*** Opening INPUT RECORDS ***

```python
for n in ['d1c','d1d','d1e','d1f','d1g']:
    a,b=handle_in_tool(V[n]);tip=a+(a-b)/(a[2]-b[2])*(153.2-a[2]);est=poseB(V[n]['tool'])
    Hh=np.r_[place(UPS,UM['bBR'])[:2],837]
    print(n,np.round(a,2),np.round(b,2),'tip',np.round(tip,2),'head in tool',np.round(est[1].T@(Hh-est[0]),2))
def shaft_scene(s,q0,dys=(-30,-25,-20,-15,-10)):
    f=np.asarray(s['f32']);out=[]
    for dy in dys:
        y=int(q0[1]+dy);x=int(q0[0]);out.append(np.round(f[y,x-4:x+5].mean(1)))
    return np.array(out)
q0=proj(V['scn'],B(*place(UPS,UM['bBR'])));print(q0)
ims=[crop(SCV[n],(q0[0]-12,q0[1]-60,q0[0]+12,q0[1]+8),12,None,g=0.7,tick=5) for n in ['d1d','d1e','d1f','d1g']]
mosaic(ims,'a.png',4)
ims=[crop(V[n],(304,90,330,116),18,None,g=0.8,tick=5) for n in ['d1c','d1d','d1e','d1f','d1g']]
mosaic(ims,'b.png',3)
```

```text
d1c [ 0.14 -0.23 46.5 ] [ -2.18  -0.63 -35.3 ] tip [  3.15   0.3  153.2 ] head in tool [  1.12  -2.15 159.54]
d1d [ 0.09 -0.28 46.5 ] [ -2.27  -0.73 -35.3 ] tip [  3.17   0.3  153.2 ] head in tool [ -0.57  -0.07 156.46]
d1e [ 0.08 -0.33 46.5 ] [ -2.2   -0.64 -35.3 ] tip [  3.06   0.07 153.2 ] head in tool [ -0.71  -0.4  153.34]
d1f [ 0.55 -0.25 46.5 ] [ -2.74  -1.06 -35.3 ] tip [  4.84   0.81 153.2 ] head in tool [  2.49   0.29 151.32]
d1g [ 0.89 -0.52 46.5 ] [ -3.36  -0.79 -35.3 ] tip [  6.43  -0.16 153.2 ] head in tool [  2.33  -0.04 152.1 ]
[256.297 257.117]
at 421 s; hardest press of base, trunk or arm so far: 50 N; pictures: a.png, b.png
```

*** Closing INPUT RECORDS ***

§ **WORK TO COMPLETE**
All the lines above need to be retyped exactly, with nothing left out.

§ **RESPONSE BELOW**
```python
for n in ['d1c','d1d','d1e','d1f','d1g']:
    a,b=handle_in_tool(V[n]);tip=a+(a-b)/(a[2]-b[2])*(153.2-a[2]);est=poseB(V[n]['tool'])
    Hh=np.r_[place(UPS,UM['bBR'])[:2],837]
    print(n,np.round(a,2),np.round(b,2),'tip',np.round(tip,2),'head in tool',np.round(est[1].T@(Hh-est[0]),2))
def shaft_scene(s,q0,dys=(-30,-25,-20,-15,-10)):
    f=np.asarray(s['f32']);out=[]
    for dy in dys:
        y=int(q0[1]+dy);x=int(q0[0]);out.append(np.round(f[y,x-4:x+5].mean(1)))
    return np.array(out)
q0=proj(V['scn'],B(*place(UPS,UM['bBR'])));print(q0)
ims=[crop(SCV[n],(q0[0]-12,q0[1]-60,q0[0]+12,q0[1]+8),12,None,g=0.7,tick=5) for n in ['d1d','d1e','d1f','d1g']]
mosaic(ims,'a.png',4)
ims=[crop(V[n],(304,90,330,116),18,None,g=0.8,tick=5) for n in ['d1c','d1d','d1e','d1f','d1g']]
mosaic(ims,'b.png',3)
```

```text
d1c [ 0.14 -0.23 46.5 ] [ -2.18  -0.63 -35.3 ] tip [  3.15   0.3  153.2 ] head in tool [  1.12  -2.15 159.54]
d1d [ 0.09 -0.28 46.5 ] [ -2.27  -0.73 -35.3 ] tip [  3.17   0.3  153.2 ] head in tool [ -0.57  -0.07 156.46]
d1e [ 0.08 -0.33 46.5 ] [ -2.2   -0.64 -35.3 ] tip [  3.06   0.07 153.2 ] head in tool [ -0.71  -0.4  153.34]
d1f [ 0.55 -0.25 46.5 ] [ -2.74  -1.06 -35.3 ] tip [  4.84   0.81 153.2 ] head in tool [  2.49   0.29 151.32]
d1g [ 0.89 -0.52 46.5 ] [ -3.36  -0.79 -35.3 ] tip [  6.43  -0.16 153.2 ] head in tool [  2.33  -0.04 152.1 ]
[256.297 257.117]
at 421 s; hardest press of base, trunk or arm so far: 50 N; pictures: a.png, b.png
```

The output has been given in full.